A Trajectory Tracking Approach for Aerial Manipulators Using Nonsingular Global Fast Terminal Sliding Mode and an RBF Neural Network

Abstract

An unmanned aerial manipulator (UAM) is a novel flying robot consisting of an unmanned aerial vehicle (UAV) and a multi-degree-of-freedom (DoF) robotic arm. It can actively interact with the environment to conduct dangerous or inaccessible tasks for humans. Owing to the underactuated characteristics of UAVs and the coupling generated by the rigid connection with the manipulator, robustness and a high-precision controller are critical for UAMs. In this paper, we propose a nonsingular global fast terminal sliding mode (NGFTSM) controller for UAMs to track the expected trajectory under the influence of disturbances based on a reasonably simplified UAM system dynamics model. To achieve active anti-disturbance and high tracking accuracy in a UAM system, we incorporate an RBF neural network into the controller to estimate lumped disturbances, including internal coupling and external disturbances.
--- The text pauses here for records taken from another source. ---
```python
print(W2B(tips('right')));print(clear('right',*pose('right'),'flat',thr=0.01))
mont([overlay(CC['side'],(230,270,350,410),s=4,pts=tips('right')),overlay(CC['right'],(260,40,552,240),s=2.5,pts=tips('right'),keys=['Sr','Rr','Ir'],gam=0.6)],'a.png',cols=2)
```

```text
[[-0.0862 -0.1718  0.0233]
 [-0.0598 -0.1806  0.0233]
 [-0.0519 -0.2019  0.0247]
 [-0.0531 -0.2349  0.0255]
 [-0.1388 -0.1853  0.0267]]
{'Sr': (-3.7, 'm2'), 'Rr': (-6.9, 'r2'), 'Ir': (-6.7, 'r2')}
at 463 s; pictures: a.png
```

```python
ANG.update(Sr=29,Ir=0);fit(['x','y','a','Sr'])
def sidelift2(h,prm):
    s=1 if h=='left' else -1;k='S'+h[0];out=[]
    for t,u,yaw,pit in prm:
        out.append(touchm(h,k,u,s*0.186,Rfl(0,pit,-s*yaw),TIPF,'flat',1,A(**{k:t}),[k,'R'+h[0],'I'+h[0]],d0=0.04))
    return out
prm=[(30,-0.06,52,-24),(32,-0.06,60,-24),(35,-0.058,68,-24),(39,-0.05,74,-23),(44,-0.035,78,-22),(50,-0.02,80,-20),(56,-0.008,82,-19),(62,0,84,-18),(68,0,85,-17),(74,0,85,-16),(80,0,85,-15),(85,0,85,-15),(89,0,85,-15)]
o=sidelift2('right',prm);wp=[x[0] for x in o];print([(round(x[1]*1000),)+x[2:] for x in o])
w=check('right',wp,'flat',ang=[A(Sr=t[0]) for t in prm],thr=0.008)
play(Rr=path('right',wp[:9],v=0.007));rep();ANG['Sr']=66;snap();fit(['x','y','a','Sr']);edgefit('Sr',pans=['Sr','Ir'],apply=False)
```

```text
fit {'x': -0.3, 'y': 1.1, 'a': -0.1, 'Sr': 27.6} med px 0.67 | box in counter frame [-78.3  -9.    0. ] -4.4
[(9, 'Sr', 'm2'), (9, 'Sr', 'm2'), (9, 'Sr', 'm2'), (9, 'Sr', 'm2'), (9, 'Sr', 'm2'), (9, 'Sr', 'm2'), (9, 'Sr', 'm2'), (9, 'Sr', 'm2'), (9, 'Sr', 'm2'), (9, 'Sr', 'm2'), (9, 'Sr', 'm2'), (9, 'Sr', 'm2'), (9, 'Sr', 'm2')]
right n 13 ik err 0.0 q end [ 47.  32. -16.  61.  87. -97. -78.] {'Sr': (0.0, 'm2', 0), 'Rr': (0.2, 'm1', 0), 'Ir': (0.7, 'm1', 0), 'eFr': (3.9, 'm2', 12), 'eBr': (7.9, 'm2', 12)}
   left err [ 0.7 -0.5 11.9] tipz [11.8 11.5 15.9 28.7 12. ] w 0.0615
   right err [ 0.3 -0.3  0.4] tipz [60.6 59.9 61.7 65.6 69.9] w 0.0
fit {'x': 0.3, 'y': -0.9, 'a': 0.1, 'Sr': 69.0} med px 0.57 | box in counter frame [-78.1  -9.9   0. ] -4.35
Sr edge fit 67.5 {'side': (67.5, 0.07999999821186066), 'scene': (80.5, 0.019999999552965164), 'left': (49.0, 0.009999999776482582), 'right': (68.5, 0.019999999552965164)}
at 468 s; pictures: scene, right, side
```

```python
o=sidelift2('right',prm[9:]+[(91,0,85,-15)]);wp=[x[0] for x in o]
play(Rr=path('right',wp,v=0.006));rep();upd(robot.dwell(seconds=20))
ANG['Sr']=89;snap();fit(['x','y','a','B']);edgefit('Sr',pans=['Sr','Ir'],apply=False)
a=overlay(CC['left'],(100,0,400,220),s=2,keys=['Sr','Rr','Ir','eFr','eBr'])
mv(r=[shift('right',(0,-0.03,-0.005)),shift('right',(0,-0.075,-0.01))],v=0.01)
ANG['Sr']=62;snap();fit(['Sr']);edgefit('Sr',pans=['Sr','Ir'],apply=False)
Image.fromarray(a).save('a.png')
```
The controller and neural network are derived according to Lyapunov theory to ensure the system’s stability. In addition, we propose a set of illustrative metrics to evaluate the performance of the designed controller and compare it with other controllers by simulations. The results show that the proposed controller can effectively enhance the robustness and accuracy of a UAM system with satisfactory convergence. The experimental results also verify the effectiveness of the proposed controller.